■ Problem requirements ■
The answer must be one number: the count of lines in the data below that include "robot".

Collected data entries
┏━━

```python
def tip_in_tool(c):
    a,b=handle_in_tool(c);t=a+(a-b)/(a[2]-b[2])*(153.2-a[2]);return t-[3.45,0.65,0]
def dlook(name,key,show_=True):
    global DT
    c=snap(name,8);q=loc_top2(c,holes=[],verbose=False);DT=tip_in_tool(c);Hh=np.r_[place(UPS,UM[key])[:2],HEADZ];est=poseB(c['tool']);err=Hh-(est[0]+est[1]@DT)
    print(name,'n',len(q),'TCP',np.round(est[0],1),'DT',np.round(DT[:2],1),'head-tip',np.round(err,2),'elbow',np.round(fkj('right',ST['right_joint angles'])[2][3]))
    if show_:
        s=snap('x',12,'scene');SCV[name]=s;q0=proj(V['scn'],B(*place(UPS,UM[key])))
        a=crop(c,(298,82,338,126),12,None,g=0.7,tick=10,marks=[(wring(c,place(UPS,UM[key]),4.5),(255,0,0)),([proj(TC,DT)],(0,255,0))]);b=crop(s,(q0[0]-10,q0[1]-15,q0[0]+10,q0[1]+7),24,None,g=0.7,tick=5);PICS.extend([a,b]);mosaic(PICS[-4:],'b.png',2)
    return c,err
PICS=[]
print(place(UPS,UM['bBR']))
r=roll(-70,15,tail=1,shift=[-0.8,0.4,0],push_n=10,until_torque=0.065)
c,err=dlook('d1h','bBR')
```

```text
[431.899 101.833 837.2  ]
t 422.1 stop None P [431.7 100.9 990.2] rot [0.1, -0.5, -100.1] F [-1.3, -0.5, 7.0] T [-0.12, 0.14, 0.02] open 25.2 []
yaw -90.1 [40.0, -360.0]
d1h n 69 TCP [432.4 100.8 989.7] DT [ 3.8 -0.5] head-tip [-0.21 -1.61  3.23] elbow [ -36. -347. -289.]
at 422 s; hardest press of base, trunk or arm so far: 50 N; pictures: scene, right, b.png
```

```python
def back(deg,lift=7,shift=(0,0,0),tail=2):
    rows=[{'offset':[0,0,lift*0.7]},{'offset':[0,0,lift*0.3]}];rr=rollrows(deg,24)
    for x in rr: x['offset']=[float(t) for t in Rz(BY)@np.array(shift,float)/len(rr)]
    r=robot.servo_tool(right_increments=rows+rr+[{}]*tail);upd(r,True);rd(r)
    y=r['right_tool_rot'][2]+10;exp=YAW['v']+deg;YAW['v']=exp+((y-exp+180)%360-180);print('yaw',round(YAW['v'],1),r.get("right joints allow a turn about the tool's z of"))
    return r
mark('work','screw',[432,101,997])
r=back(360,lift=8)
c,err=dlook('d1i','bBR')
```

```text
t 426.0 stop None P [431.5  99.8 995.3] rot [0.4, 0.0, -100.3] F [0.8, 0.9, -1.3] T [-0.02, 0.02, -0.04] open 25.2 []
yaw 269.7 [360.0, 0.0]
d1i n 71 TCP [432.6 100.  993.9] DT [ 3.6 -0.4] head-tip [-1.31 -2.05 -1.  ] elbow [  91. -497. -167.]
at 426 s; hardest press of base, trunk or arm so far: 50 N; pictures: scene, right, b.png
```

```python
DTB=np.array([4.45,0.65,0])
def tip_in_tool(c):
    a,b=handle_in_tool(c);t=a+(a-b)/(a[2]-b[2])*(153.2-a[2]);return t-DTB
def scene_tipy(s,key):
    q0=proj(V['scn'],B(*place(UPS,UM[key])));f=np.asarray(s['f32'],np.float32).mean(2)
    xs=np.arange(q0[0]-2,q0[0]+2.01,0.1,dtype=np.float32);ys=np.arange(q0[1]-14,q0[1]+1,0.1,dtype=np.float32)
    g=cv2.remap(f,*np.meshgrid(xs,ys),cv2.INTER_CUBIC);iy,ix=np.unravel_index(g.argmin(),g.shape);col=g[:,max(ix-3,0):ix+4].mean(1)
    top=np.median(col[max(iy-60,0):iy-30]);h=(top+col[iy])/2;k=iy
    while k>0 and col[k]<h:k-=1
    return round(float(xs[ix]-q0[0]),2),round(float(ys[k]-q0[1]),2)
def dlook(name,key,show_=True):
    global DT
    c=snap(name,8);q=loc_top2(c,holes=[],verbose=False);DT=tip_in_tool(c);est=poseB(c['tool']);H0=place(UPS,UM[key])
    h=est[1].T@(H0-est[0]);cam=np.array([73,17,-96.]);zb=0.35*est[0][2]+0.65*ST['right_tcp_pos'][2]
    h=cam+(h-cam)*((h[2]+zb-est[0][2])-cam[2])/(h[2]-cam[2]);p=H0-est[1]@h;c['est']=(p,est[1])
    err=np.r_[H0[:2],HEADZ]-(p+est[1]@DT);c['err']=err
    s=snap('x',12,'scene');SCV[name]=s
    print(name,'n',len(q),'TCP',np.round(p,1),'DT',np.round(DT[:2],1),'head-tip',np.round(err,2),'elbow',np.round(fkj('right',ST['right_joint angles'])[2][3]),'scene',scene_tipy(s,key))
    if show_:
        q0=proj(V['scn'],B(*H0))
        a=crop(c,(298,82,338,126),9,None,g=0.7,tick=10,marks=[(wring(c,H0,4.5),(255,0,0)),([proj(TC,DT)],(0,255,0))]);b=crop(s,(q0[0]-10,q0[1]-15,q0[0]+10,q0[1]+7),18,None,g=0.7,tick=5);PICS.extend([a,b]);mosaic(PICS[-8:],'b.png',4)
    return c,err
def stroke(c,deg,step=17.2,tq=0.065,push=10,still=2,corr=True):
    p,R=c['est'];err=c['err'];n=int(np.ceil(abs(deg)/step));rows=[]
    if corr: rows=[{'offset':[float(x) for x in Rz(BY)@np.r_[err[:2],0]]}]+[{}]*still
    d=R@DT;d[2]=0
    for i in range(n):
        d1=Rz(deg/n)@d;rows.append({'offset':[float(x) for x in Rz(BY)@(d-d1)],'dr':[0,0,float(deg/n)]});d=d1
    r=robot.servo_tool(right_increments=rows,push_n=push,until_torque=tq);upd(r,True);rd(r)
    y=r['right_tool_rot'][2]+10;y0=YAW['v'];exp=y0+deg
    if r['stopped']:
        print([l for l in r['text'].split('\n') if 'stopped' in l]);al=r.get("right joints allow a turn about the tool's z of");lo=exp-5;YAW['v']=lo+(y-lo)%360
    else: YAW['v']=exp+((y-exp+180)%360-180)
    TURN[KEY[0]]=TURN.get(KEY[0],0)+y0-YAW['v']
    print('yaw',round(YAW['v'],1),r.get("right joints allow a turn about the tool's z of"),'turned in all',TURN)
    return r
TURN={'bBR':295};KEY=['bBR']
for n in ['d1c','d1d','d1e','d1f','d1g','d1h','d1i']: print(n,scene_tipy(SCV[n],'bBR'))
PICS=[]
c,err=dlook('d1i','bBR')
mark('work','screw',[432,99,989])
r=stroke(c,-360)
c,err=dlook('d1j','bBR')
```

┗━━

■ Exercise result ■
2